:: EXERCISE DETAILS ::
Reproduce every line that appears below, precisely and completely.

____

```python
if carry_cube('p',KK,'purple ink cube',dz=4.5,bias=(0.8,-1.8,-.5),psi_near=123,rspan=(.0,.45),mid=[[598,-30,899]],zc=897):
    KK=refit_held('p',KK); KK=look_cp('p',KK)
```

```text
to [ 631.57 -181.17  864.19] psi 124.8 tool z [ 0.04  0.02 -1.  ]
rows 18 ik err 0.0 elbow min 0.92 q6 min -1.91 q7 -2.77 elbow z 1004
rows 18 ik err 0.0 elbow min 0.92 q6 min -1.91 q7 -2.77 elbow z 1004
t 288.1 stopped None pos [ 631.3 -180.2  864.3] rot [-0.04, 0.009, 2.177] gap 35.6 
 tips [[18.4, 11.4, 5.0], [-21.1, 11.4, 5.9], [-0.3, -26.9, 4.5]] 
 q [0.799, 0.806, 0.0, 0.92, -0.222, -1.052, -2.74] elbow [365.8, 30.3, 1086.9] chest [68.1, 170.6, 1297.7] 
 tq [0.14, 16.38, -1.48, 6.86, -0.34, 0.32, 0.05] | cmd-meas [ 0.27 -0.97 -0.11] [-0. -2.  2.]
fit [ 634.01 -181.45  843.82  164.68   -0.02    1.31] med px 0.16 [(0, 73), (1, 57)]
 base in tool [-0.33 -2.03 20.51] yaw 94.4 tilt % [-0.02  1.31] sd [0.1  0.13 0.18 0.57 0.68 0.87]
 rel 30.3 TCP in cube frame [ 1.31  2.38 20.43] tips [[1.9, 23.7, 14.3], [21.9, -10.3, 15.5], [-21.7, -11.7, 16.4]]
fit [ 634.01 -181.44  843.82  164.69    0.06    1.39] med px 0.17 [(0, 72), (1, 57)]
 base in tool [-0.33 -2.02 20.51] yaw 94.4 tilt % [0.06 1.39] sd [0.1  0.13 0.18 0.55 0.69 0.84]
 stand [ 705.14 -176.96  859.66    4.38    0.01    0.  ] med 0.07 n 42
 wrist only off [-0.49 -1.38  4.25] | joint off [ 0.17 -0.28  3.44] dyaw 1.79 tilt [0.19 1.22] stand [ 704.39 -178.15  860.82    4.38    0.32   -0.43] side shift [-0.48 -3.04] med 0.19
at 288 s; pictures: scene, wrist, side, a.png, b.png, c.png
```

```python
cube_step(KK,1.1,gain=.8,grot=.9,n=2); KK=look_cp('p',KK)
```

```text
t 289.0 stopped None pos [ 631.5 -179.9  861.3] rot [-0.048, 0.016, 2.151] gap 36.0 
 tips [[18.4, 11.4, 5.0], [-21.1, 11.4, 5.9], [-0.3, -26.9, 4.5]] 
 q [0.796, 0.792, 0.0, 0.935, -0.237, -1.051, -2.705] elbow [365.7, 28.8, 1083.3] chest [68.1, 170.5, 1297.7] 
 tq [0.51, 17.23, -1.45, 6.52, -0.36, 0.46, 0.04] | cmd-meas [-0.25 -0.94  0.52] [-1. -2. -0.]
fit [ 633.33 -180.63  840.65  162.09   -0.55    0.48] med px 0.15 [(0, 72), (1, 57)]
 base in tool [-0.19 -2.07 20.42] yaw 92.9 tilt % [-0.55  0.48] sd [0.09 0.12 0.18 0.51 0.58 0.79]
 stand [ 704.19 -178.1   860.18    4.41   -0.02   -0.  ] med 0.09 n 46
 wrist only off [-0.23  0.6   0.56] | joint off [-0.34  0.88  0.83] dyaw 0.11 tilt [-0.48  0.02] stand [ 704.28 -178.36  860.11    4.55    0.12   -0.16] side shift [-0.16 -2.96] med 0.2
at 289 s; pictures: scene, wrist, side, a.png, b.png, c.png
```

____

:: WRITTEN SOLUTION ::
```python
if carry_cube('p',KK,'purple ink cube',dz=4.5,bias=(0.8,-1.8,-.5),psi_near=123,rspan=(.0,.45),mid=[[598,-30,899]],zc=897):
    KK=refit_held('p',KK); KK=look_cp('p',KK)
```

```text
to [ 631.57 -181.17  864.19] psi 124.8 tool z [ 0.04  0.02 -1.  ]
rows 18 ik err 0.0 elbow min 0.92 q6 min -1.91 q7 -2.77 elbow z 1004
rows 18 ik err 0.0 elbow min 0.92 q6 min -1.91 q7 -2.77 elbow z 1004
t 288.1 stopped None pos [ 631.3 -180.2  864.3] rot [-0.04, 0.009, 2.177] gap 35.6 
 tips [[18.4, 11.4, 5.0], [-21.1, 11.4, 5.9], [-0.3, -26.9, 4.5]] 
 q [0.799, 0.806, 0.0, 0.92, -0.222, -1.052, -2.74] elbow [365.8, 30.3, 1086.9] chest [68.1, 170.6, 1297.7] 
 tq [0.14, 16.38, -1.48, 6.86, -0.34, 0.32, 0.05] | cmd-meas [ 0.27 -0.97 -0.11] [-0. -2.  2.]
fit [ 634.01 -181.45  843.82  164.68   -0.02    1.31] med px 0.16 [(0, 73), (1, 57)]
 base in tool [-0.33 -2.03 20.51] yaw 94.4 tilt % [-0.02  1.31] sd [0.1  0.13 0.18 0.57 0.68 0.87]
 rel 30.3 TCP in cube frame [ 1.31  2.38 20.43] tips [[1.9, 23.7, 14.3], [21.9, -10.3, 15.5], [-21.7, -11.7, 16.4]]
fit [ 634.01 -181.44  843.82  164.69    0.06    1.39] med px 0.17 [(0, 72), (1, 57)]
 base in tool [-0.33 -2.02 20.51] yaw 94.4 tilt % [0.06 1.39] sd [0.1  0.13 0.18 0.55 0.69 0.84]
 stand [ 705.14 -176.96  859.66    4.38    0.01    0.  ] med 0.07 n 42
 wrist only off [-0.49 -1.38  4.25] | joint off [ 0.17 -0.28  3.44] dyaw 1.79 tilt [0.19 1.22] stand [ 704.39 -178.15  860.82    4.38    0.32   -0.43] side shift [-0.48 -3.04] med 0.19
at 288 s; pictures: scene, wrist, side, a.png, b.png, c.png
```

```python
cube_step(KK,1.1,gain=.8,grot=.9,n=2); KK=look_cp('p',KK)
```

```text
t 289.0 stopped None pos [ 631.5 -179.9  861.3] rot [-0.048, 0.016, 2.151] gap 36.0 
 tips [[18.4, 11.4, 5.0], [-21.1, 11.4, 5.9], [-0.3, -26.9, 4.5]] 
 q [0.796, 0.792, 0.0, 0.935, -0.237, -1.051, -2.705] elbow [365.7, 28.8, 1083.3] chest [68.1, 170.5, 1297.7] 
 tq [0.51, 17.23, -1.45, 6.52, -0.36, 0.46, 0.04] | cmd-meas [-0.25 -0.94  0.52] [-1. -2. -0.]
fit [ 633.33 -180.63  840.65  162.09   -0.55    0.48] med px 0.15 [(0, 72), (1, 57)]
 base in tool [-0.19 -2.07 20.42] yaw 92.9 tilt % [-0.55  0.48] sd [0.09 0.12 0.18 0.51 0.58 0.79]
 stand [ 704.19 -178.1   860.18    4.41   -0.02   -0.  ] med 0.09 n 46
 wrist only off [-0.23  0.6   0.56] | joint off [-0.34  0.88  0.83] dyaw 0.11 tilt [-0.48  0.02] stand [ 704.28 -178.36  860.11    4.55    0.12   -0.16] side shift [-0.16 -2.96] med 0.2
at 289 s; pictures: scene, wrist, side, a.png, b.png, c.png
```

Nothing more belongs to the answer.